May 19, 2013
On 5/19/2013 5:02 AM, Simen Kjaeraas wrote:
>> By definition? Pointer semantics are what we choose it to mean.
> Of course. But which definition is saner:

For many types, it is extremely useful to have some sort of "invalid" value for it. null fills that role nicely for pointers, just as nan does for floating point types, and 0xFF does for UTF-8.

There's not anything insane about it. The Nullable type constructor even exists in order to provide such an invalid state for types (like int) which normally do not have one.

Yes, I do understand there's a role for pointers which cannot hold the invalid value.
May 19, 2013
On 5/19/2013 10:41 AM, deadalnix wrote:
> I have bunch of code that goes like :
>
> auto oldVar = var;
> scope(exit) var = oldVar;
>
> This is begging for a RAII solution where I pass var as template parameter but
> would require default constructor. This is an actual problem I have right now as
> all save/restore are harder and harder to keep in sync for no reason and
> generate a lot of boilerplate.
>
> This is a problem I have right now that default constructor would solve, and
> this isn't the first time I hit that need.

oldVar isn't being default constructed in your example, nor can I see why you'd need a default constructor in order to use RAII for save/restore.

May 19, 2013
On Sunday, 19 May 2013 at 18:23:22 UTC, Walter Bright wrote:
> On 5/19/2013 5:02 AM, Simen Kjaeraas wrote:
>>> By definition? Pointer semantics are what we choose it to mean.
>> Of course. But which definition is saner:
>
> For many types, it is extremely useful to have some sort of "invalid" value for it. null fills that role nicely for pointers, just as nan does for floating point types, and 0xFF does for UTF-8.
>

I don't wanted to bring that up because I thought it would confuse people, but yes, 0xFF for char is the exact same problem and I argue in the same direction : require explicit initialization.
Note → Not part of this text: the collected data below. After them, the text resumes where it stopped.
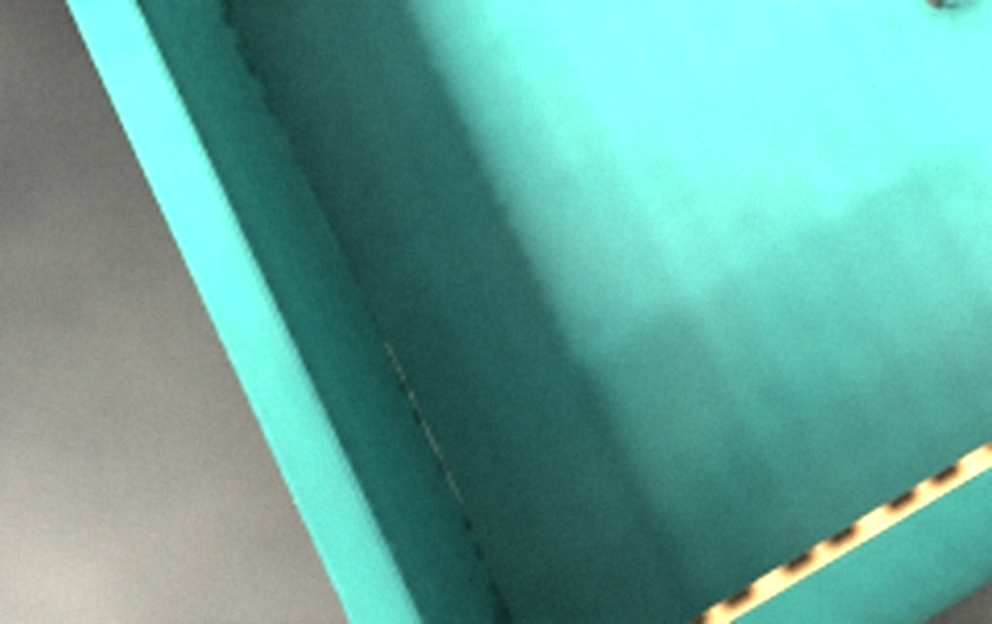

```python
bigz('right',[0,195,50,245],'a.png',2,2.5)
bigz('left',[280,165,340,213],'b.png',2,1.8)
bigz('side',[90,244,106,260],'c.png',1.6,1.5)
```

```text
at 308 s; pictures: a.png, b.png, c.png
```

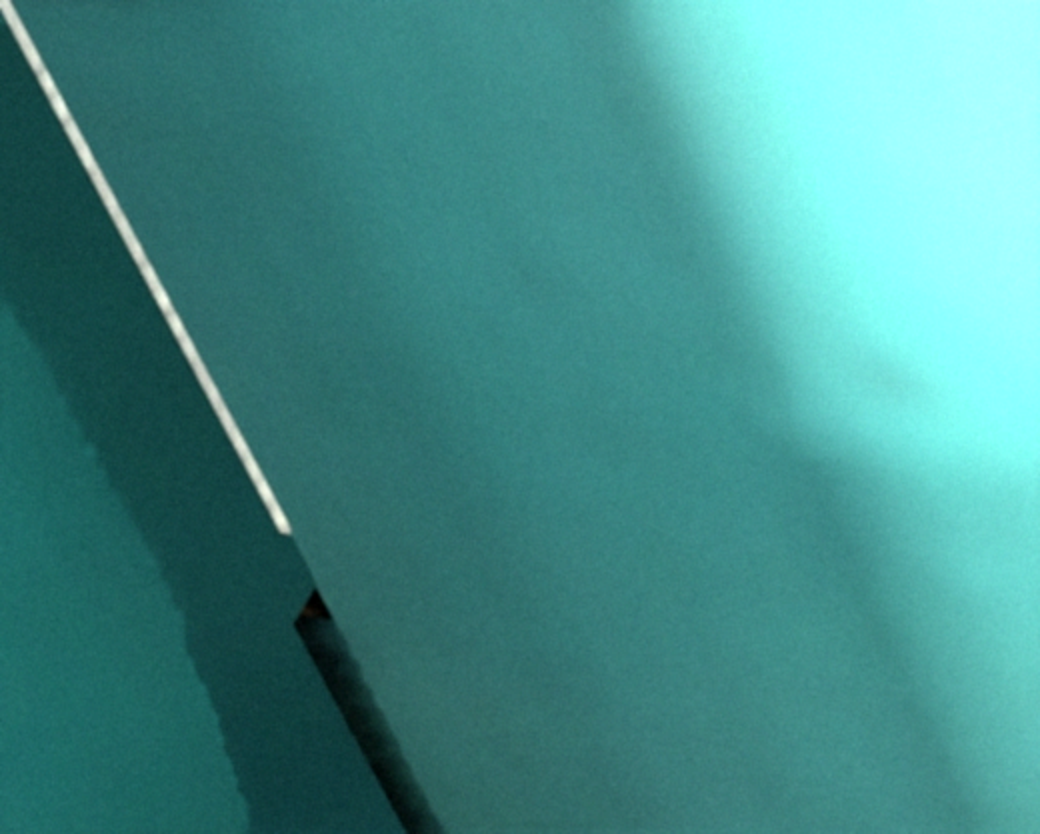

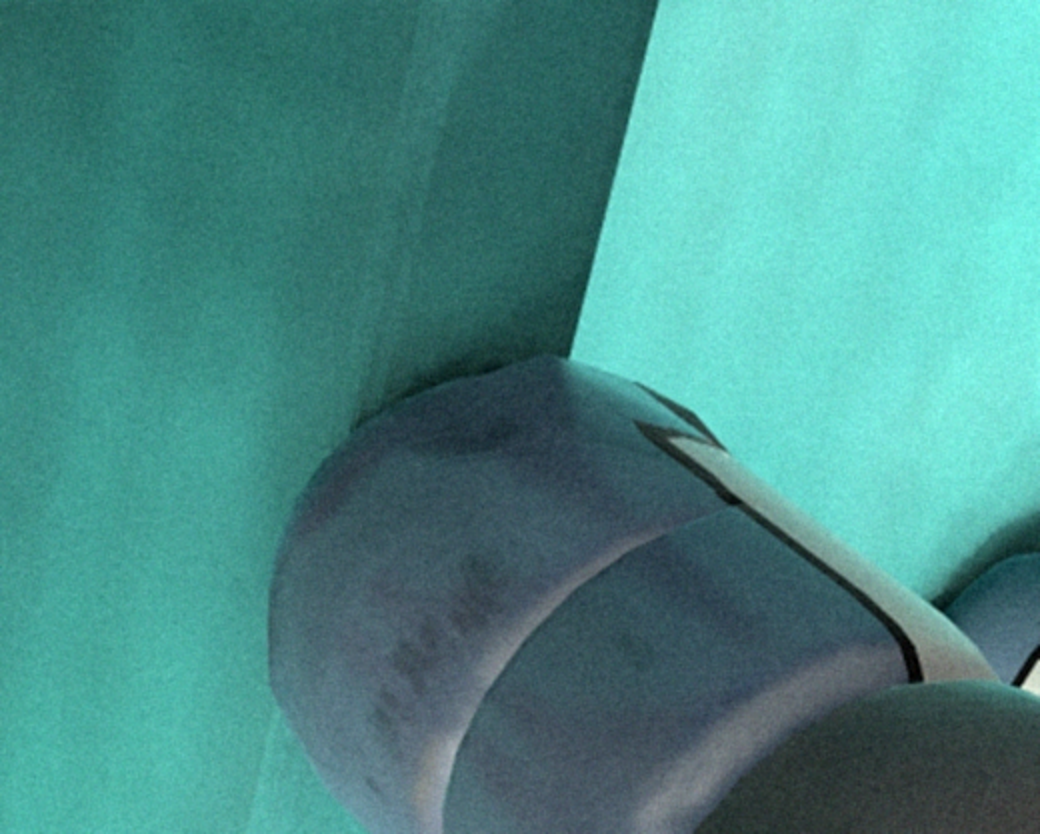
> There's not anything insane about it. The Nullable type constructor even exists in order to provide such an invalid state for types (like int) which normally do not have one.
>

If something can be null, you MUST do something to handle specifically the null case. D completely fail to ensure that.

void buzz(Foo f) {
    f.foo(); // Rely in faith. It is invalid and way easier to write than the valid code, which is THE recipe for it to spread.
}
May 19, 2013
On Sunday, 19 May 2013 at 18:27:08 UTC, Walter Bright wrote:
> oldVar isn't being default constructed in your example, nor can I see why you'd need a default constructor in order to use RAII for save/restore.

I need to save the value at construction and restore at destruction. I don't need any runtime parameter at construction.
May 19, 2013
On 5/19/2013 10:35 AM, deadalnix wrote:
> On Sunday, 19 May 2013 at 13:13:07 UTC, Andrei Alexandrescu wrote:
>> No, the race condition would have stayed.
>
> That is ridiculous. non nullable would have made the bug non existent, and even
> without race condition the problem would exists. a reference is null, it
> container shared, then set to something else. You can put barriers all over the
> place to make that sequentially consistent that it wouldn't change anything and
> the bug would still arise.

I agree with Andrei that eliminating null is not going to make a race condition into a thread safe one. You've got a serious bug that you may succeed in hiding by eliminating the null, but it's still there. From your description, I suspect the code is suffering from the double-checked locking bug (which can appear in very subtle forms).


> You also never provided any convincing solution to the safety hole. We can't
> even add check only on some edges cases as D also have values types. The only
> solution we are left with that is really safe is to null check every dereference
> or give up on @safe.

Please don't make us guess what exactly you mean by this.

May 19, 2013
On 2013-05-19 19:41, deadalnix wrote:

> I have bunch of code that goes like :
>
> auto oldVar = var;
> scope(exit) var = oldVar;
>
> This is begging for a RAII solution where I pass var as template
> parameter but would require default constructor. This is an actual
> problem I have right now as all save/restore are harder and harder to
> keep in sync for no reason and generate a lot of boilerplate.
>
> This is a problem I have right now that default constructor would solve,
> and this isn't the first time I hit that need.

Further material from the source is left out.